Someone asked me, what is your favorite piece of art? The first image that emerged were paintings by Edward Hopper. You might know him as the artist who painted “Nighthawks”, the diner scene that captured the isolation and loneliness of urban American life.
Norman Rockwell is another favorite. He captured so many scenes of ordinary American life with an abundance of warmth, humor and patriotism. Thanksgiving, my favorite holiday, always evokes a Rockwell family gathering for me.
Rockwell was hardly a soft touch.
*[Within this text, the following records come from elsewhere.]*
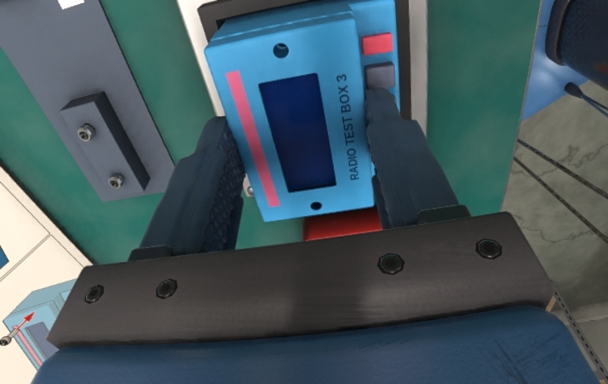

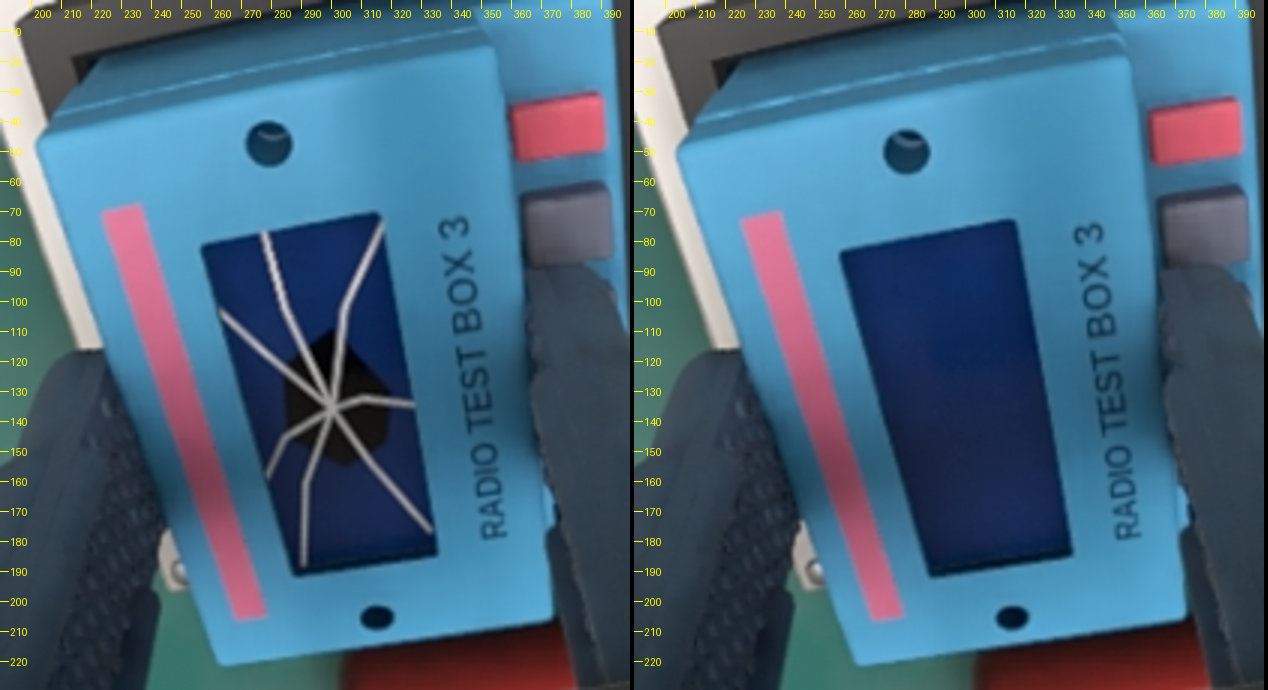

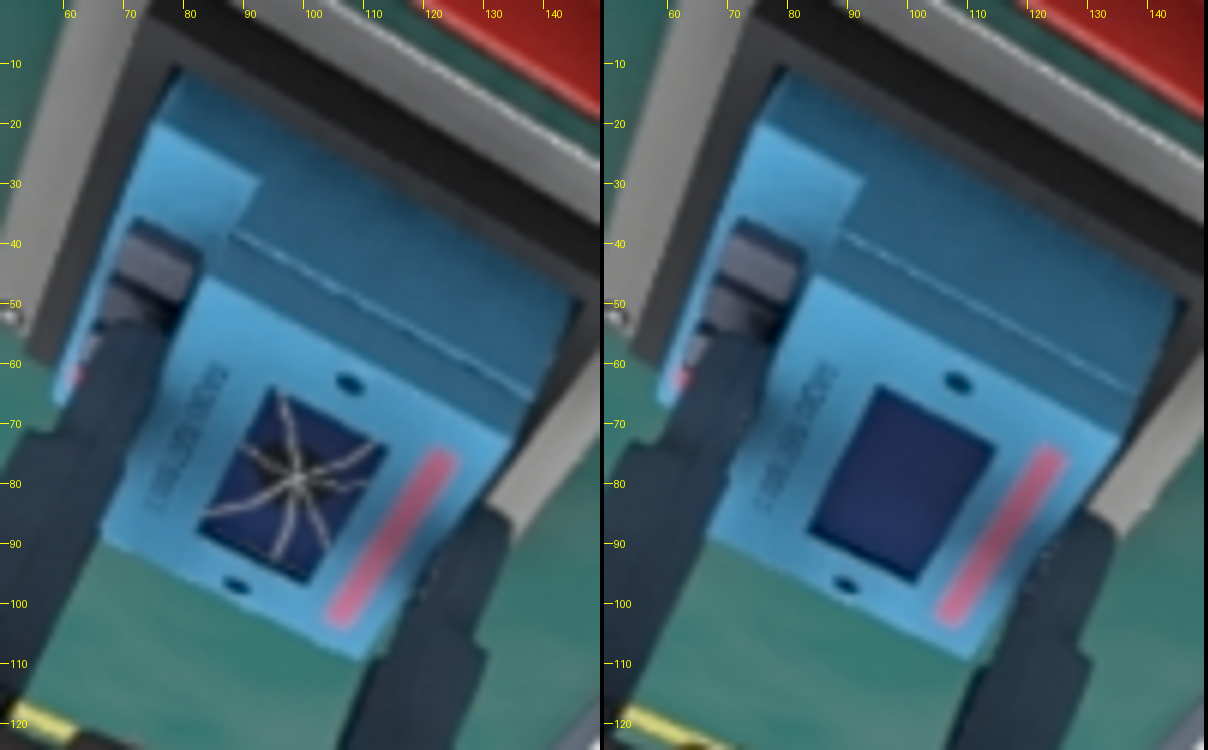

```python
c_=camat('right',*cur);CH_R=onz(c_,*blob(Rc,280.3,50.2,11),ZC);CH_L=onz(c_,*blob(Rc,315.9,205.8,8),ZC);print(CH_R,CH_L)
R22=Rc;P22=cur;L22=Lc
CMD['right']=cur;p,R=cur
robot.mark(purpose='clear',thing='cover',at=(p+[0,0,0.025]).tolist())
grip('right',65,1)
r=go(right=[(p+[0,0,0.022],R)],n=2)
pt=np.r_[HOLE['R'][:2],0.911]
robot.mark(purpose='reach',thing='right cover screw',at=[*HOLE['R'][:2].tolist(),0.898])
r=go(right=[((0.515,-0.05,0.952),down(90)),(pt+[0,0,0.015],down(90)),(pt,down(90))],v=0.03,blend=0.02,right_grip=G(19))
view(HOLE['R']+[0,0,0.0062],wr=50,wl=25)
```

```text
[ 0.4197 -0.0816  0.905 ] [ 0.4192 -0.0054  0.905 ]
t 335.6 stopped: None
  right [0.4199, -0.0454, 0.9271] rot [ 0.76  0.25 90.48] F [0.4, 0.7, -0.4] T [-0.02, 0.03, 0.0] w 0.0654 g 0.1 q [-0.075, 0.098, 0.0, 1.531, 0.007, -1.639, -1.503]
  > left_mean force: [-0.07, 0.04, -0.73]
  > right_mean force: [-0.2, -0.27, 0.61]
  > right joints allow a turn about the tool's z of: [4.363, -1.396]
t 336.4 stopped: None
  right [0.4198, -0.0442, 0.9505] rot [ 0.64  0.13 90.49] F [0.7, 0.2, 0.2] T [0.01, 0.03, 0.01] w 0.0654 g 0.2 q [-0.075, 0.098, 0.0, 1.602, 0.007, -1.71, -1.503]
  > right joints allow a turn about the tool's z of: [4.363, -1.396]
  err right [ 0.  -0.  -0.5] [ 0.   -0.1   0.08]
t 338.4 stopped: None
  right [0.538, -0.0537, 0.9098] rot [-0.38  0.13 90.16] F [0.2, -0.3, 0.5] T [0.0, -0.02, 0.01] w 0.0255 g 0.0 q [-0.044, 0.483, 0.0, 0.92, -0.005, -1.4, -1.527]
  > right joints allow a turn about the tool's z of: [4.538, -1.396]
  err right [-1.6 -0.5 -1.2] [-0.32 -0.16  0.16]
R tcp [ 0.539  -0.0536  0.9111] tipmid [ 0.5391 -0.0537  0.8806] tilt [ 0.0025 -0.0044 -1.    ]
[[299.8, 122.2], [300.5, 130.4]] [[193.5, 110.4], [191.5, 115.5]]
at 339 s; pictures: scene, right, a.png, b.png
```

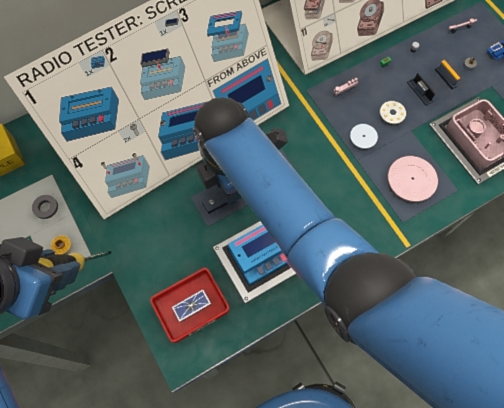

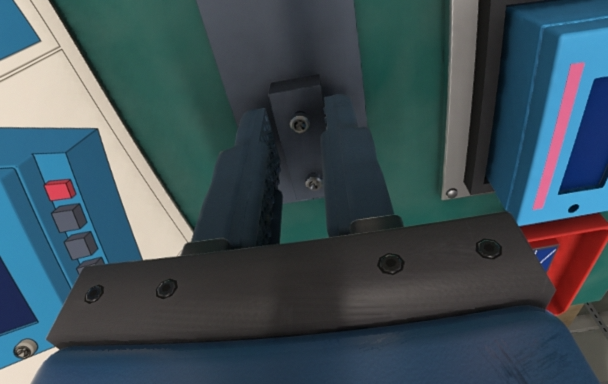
For example, his focus was civil rights in “The Problem We All Live With.” The 1964 painting portrays 6-year-old Ruby Bridges, an African-American girl who is making her way to her first day in an all-white school in New Orleans during school desegregation. She is holding a notebook, ruler and two-colored pencils in her left hand. Bridges is being escorted by deputy U.S. marshals due to threats of violence.
I love it, but I’m still looking.
As I roll through my memory and scroll by Hopper and Rockwell, I’m reminded of my visits to the Nassau County Art Museum in Roslyn and the Whitney in Manhattan to see Red Grooms’ exhibits. His painted-collage sculptures are incredible.
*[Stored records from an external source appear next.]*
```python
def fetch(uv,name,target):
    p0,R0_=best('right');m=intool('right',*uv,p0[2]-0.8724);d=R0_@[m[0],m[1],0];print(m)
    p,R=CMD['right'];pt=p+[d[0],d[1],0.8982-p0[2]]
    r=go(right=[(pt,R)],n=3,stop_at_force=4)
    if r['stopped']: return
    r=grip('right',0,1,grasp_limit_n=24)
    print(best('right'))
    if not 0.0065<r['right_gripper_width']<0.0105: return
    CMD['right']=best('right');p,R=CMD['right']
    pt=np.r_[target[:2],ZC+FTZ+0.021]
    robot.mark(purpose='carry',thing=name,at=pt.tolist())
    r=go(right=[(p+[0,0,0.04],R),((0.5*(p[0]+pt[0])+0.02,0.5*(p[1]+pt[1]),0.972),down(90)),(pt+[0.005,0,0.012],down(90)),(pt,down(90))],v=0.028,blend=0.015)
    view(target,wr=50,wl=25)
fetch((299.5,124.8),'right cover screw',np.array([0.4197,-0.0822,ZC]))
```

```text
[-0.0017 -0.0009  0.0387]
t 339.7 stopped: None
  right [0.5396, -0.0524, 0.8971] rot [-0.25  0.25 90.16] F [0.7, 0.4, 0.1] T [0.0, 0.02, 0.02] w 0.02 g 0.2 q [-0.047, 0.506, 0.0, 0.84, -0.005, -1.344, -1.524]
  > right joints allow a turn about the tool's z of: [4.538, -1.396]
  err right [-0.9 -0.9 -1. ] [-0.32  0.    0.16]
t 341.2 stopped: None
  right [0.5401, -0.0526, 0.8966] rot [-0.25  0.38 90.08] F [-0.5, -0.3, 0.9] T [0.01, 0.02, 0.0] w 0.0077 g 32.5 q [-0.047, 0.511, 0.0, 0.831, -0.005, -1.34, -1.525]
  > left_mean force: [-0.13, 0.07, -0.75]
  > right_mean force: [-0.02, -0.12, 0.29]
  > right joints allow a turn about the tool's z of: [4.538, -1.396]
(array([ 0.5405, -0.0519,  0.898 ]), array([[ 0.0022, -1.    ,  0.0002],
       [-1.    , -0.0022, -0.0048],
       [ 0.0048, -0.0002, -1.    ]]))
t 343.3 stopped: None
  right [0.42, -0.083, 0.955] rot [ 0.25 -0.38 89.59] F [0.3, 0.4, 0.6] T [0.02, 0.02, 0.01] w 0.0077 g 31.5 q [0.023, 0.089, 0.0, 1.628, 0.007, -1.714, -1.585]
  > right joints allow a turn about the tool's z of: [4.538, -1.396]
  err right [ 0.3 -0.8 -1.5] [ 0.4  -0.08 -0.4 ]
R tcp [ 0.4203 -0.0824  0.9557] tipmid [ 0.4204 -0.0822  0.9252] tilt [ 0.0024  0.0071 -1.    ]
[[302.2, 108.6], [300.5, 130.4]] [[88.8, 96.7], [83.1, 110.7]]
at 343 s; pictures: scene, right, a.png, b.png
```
I vividly recall entering of one of Grooms’ large-scale sculptures in 1987. New York Times reporter Roberta Smith described it as a “life-sized subway car whose floor bobs and weaves convincingly and whose seats are filled with slightly larger-than-life passengers who form a veritable lexicon of New York types.”
The subway “ride” was a unique experience, but I was compelled to keep up the search which took me to the Louvre, where I stepped out of an elevator into a room of people standing shoulder-to-shoulder, all gawking at the “Mona Lisa.”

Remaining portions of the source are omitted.